Even in calmer times, deep historical divisions continue to frustrate economic development. Belfast has many of the attributes companies look for - relatively cheap housing, an international airport, an English-speaking workforce and large plots of industrial land. But progress is too often stymied by sectarian deadlock. The Maze Prison is a case in point. The 350-acre mostly derelict site — where hunger-striker Bobby Sands was once imprisoned in the 1980s — has been in limbo for 12 years. Planners have floated the idea of transforming it into a tech campus or enterprise zone, a project that could bring thousands of jobs to the region. But while Sinn Féin's Northern Irish leader Michelle O'Neill has said developing the site could be "a huge catalyst for economic development," her party insists any development must include a prominent memorial to Sands and other hunger strikers. The DUP has said there will never be such a memorial. The site remains untouched.

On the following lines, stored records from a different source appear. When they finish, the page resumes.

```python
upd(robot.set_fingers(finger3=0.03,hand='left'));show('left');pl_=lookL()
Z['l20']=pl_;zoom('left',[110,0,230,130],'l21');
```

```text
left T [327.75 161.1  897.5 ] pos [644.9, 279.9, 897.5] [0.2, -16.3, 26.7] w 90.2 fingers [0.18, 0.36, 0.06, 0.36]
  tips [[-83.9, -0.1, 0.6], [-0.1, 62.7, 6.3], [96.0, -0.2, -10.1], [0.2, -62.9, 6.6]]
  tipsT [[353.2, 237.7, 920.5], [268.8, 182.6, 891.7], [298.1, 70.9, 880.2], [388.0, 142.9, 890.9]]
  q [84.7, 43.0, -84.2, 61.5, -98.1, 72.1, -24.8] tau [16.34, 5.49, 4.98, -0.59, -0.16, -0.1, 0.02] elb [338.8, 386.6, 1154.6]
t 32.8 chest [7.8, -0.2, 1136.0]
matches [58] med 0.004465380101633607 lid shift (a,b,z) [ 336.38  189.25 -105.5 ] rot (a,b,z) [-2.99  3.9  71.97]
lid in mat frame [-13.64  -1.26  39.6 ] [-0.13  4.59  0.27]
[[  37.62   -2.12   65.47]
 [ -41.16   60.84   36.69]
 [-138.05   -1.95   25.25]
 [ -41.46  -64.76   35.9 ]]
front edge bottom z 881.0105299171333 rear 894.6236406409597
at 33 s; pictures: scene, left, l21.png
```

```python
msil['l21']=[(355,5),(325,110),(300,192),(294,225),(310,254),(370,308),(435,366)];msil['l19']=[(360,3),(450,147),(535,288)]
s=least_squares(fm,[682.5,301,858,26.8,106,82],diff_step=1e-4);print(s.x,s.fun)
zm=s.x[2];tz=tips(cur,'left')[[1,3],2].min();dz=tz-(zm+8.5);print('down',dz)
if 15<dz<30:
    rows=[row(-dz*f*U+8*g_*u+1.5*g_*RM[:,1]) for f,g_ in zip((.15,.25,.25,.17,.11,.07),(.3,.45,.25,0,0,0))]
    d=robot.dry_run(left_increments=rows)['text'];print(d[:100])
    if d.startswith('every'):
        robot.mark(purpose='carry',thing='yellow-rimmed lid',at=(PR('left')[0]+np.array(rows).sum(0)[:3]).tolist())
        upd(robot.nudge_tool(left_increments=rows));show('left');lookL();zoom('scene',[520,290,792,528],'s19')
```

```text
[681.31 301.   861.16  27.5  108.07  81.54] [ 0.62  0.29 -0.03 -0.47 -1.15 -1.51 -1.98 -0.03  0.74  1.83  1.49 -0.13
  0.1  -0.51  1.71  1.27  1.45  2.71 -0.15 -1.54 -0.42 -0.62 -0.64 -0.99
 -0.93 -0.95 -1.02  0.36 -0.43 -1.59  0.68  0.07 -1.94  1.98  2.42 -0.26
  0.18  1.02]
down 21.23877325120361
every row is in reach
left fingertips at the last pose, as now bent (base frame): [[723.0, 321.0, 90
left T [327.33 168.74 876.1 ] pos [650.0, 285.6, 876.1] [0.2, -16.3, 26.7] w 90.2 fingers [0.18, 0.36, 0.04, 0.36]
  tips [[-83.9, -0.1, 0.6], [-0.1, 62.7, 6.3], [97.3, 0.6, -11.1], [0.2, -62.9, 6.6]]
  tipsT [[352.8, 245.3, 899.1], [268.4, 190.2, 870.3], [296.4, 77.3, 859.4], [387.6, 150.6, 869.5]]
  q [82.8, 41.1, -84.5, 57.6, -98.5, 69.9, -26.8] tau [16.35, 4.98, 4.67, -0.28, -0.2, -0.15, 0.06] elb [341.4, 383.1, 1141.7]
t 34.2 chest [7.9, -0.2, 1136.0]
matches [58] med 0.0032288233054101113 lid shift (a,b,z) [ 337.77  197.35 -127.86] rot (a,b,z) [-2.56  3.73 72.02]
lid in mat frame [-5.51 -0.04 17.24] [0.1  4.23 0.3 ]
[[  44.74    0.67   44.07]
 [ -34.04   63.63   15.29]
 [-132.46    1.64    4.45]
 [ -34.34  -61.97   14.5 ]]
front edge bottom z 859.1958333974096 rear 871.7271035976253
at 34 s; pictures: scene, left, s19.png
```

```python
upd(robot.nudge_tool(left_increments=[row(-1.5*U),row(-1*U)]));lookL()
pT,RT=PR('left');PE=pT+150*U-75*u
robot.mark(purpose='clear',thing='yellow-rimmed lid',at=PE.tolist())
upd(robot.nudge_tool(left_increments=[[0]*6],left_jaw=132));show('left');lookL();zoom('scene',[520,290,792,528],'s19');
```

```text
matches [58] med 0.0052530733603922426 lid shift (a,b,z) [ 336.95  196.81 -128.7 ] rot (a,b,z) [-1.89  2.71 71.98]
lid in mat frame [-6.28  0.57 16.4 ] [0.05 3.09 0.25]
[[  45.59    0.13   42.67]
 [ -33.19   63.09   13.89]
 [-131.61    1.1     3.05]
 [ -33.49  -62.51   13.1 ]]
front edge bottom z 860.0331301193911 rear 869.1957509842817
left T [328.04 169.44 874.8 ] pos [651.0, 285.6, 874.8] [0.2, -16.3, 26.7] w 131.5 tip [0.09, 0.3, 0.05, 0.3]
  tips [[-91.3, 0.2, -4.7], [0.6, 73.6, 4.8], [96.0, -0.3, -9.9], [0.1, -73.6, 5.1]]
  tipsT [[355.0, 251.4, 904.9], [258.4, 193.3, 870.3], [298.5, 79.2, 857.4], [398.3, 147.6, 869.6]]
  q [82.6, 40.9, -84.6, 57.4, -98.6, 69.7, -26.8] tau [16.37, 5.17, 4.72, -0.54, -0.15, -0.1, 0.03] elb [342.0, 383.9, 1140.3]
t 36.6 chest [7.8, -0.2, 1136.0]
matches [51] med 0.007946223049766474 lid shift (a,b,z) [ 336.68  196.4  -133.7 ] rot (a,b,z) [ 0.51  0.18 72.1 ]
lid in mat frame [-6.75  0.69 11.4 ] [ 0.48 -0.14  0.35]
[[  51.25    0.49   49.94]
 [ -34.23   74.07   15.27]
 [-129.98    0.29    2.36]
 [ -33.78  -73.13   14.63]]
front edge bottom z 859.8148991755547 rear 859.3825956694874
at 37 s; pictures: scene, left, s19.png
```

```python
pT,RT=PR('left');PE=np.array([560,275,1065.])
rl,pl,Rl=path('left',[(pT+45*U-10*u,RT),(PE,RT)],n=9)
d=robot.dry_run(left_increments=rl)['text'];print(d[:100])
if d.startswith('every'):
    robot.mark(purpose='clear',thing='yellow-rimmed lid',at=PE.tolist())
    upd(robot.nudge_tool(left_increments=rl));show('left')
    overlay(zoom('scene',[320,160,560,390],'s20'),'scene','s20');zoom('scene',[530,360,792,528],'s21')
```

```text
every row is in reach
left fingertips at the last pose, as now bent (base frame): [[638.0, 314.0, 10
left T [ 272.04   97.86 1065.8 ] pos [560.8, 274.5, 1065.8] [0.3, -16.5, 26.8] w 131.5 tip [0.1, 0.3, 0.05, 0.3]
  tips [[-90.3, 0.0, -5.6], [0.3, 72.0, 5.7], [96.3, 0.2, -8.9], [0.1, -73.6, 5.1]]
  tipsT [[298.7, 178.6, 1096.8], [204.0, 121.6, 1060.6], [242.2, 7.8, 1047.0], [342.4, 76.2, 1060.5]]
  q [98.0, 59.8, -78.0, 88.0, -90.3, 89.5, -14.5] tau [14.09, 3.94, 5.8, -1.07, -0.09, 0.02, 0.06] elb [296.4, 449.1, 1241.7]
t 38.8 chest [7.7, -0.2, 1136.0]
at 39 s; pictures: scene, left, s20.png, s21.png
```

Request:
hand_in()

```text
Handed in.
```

To get the economy moving, one senior politician told Breakingviews that Northern Ireland needs more support from Westminster. To start, the region could cut its own corporate tax rate — currently set at 25% — to align with the Republic of Ireland's 15%, making it more competitive in the eyes of global firms. Over the past five years, the Republic has lured investment from the likes of AstraZeneca AZN.L, Apple AAPL.O and Microsoft MSFT.O, bringing high-paid jobs and economic stability. Northern Ireland already has the power to make such a change.
But there's a catch. Doing so would trigger a reduction in the block grant Northern Ireland receives from Westminster - threatening the public service jobs that a quarter of its workforce depends on. Without more economic growth, the region will remain reliant on the UK, where cuts to public sector funding create fertile conditions for social unrest. The risk for Northern Ireland is that its post-Brexit boost becomes a missed opportunity.
Follow Aimee Donnellan on LinkedIn.
CONTEXT NEWS
Masked men burned families out of their homes in Belfast in a wave of anti-immigrant violence on June 9, a night after a Sudanese man was charged over a knife attack, Northern Ireland's First Minister Michelle O’Neill said.
Hundreds of protesters, many with their faces covered, attacked police and burned vehicles in a number of locations across Northern Ireland after a video of the knife attack, which left one person with serious neck and head wounds, went viral.